I don't know what I'm really talking about.
 What I want you to know.
   This is just what I'm really thinking as of the moment.
     I feel so lost.
It's been awhile since the last time I updated.
 And this is what I could come up.
  I don't like using this and in as much I want to avoid saying this but,
   I really don't know what I should do.
    It feels like I'm running out of time and I want to do everything all at once.
      And I know, I can't do that.
       It's impossible.
         But everything around me tells me to hurry up.
           Existential crisis at its finest.
I'm smart.
 But I kept saying  I don't know.
  And it makes me an idiot.
  But it's true. I don't really know what to do with my life.
  What I should do..
   What I need to achieve.
     I keep making plans, writing goals..
       But it makes me wonder every time if they are what I needed to do.
It started from this..
 Does he truly like me?
  I don't like doubting him but I always ended up doing so.
   When just a slight change in his actions make me think this.
   Maybe the past truly traumatized me.
   It changed the way I think.
   It's difficult for me to trust anything and everything, even myself.
I'm too aware.
 I'm too observant.
  This must stop.
    I should live in the moment.
     But how?
Hay..
I don't know.
Ugh.
This should end.
I'll be back with a more meaningful content than this.
But for now, please excuse me.

TYL Vol 2: Happiness and Clarity

Sunday, August 5, 2018

Thank you, Spotify for making such playlist. Hihi
Whether it's just a playlist of my fave boy band or a simple cup of coffee jelly, they can somehow give me some sort of happiness. For a moment, I could forget the things that take over my head. 

_____

I sometimes liked it when a situation can prove my earlier thoughts wrong and when it gave me some realizations I could apply in my life. Like what happened earlier. I was feeling soooo lazy the whole day that I thought of backing out last minute in a planned gala with my friends that afternoon.
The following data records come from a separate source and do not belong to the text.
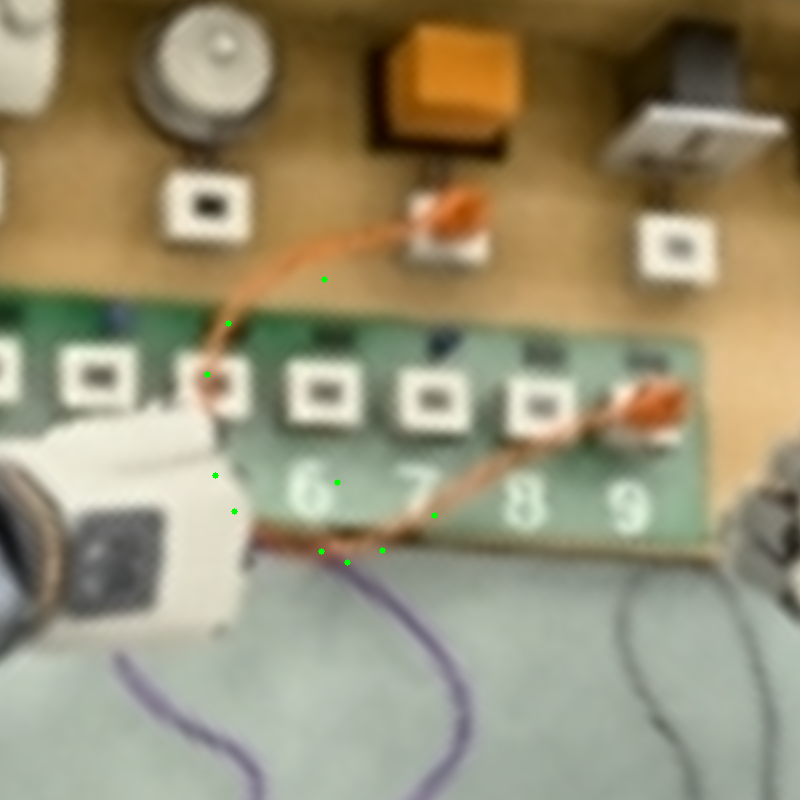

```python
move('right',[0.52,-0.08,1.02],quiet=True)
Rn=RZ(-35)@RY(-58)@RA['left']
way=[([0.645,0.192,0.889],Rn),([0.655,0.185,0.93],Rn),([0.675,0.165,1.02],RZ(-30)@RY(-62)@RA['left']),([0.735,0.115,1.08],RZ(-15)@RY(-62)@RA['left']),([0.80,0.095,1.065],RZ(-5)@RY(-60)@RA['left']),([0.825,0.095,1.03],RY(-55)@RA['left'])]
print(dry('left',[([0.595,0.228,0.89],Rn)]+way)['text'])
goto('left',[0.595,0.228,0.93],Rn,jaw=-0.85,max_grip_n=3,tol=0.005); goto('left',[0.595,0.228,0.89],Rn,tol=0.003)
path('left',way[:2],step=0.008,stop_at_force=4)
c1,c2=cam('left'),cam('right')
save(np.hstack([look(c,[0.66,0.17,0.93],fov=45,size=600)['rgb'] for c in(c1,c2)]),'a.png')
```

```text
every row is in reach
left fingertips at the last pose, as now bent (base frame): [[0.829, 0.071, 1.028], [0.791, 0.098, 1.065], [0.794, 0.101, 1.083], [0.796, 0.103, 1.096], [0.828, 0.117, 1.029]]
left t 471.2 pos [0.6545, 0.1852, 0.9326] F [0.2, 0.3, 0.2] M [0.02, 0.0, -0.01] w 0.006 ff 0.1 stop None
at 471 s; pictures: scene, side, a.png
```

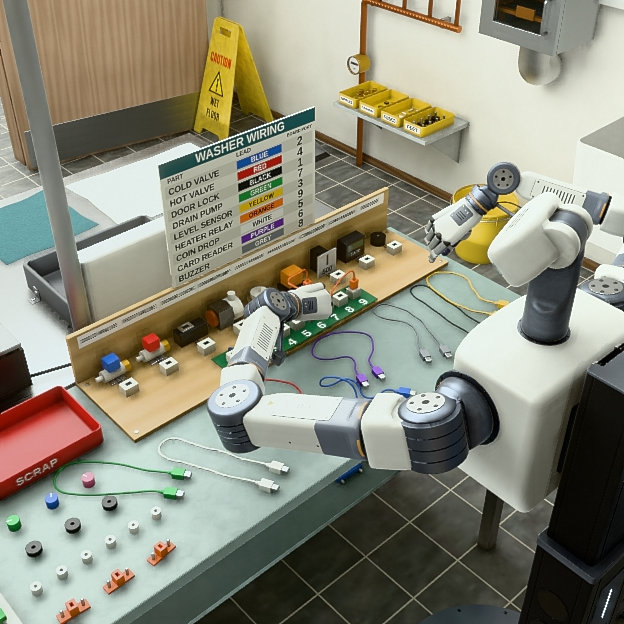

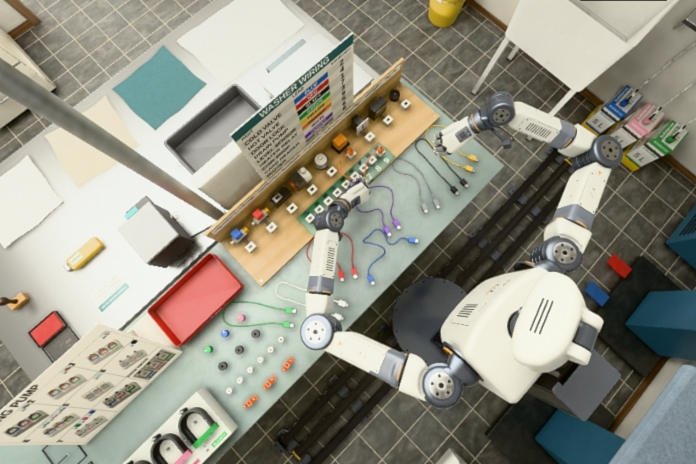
Pinag-isipan ko kung sisimulan ko na lang ba yung Episode 11 ng Life on Mars or hindi e. But then, I thought otherwise kahit nagsusumigaw talaga na yung inner self ko na wag nang tumuloy. And I can say na worth it naman ang pagsuko ko ng isang episode ng Life on Mars at least kahit papano, nailabas ko ung ibang frustrations ko in life and some untold stories na gusto kong ishare sa mga kaibigan ko. Though naubos ung reserba kong social skills energy ko. Being an introvert has its downside din talaga hehe. After talking with them, for some reason, parang nabunutan ako ng tinik. I feel lighter and nawala yung gumugulo sa isip ko. Maybe because of what Aby said to me and me realize so many things.
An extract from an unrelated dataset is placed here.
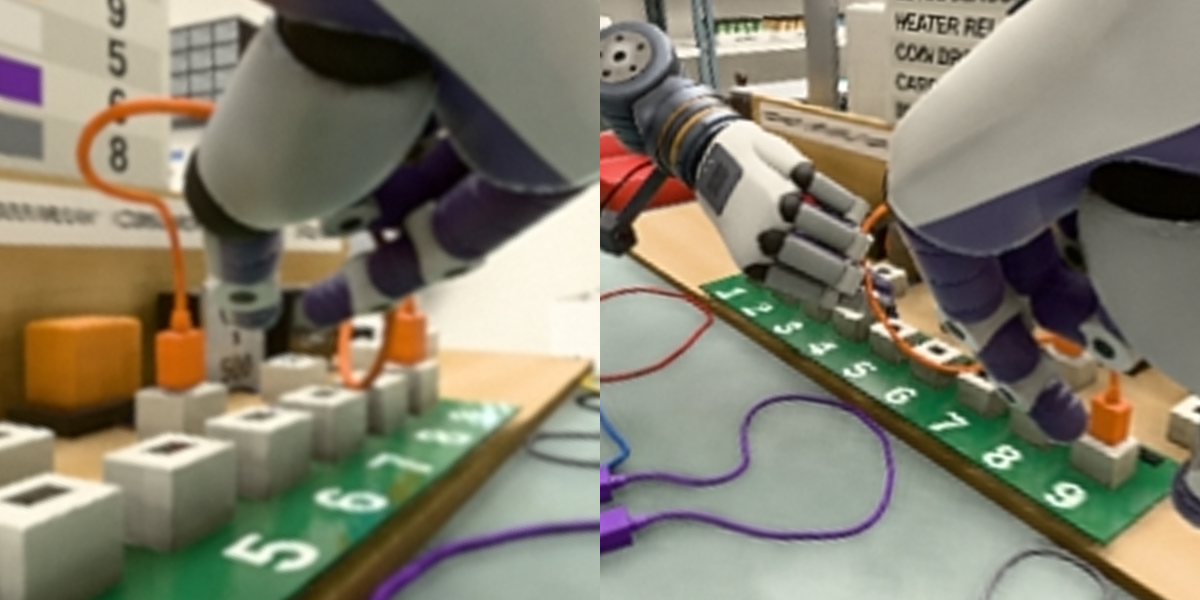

[Non verbatim] "Yung kailangan mo magfocus sa mga taong nandyan sa tabi mo lagi kesa sa mga taong wala naman.", Aby said and it was so enlightening for some reason. Maybe because that helped me answer my earlier question which I wrote in my journal, Am I doing the right thing?. And it somehow ties-in in a verse I read just minutes ago in Our Daily Journey "Whatever is good and perfect is a gift coming down to us from God, our Father (James 1:12-18)"

Our Daily Journey. :)


When I first read the verse, I didn't understand it, even the explanation written along it. I even stopped reading and just did my nightly routine. Then as I was writing the second paragraph of this post and recalling the things that happened today, I just remembered that verse and woah, realization (again) hit me. The funny part was, the verse was intended for August 4 and not today but yeah. Haha.

And so, today is a gift from Him that gave me such happiness even in small things and clarity on my clouded mind.

TYL Vol. 1: For July..

Sunday, July 29, 2018

The National Shrine of the Divine Mercy (Taken with Huji Camera App)

Thank You, Lord for the things that happened this July. In a span of one month, I could say that I've learned so much about myself. It's not to say that I won't be able to learn more in the coming months, but yeah.

Thank You, Lord for being so patient with me. Even if I always get to a point where I question everything around me, You still find ways to make me understand how much You love me.

Thank You for always reminding me that I'm on the right track even if there's stiiiiiiiiiiiiiill a part of me that felt like I'm always on crossroads.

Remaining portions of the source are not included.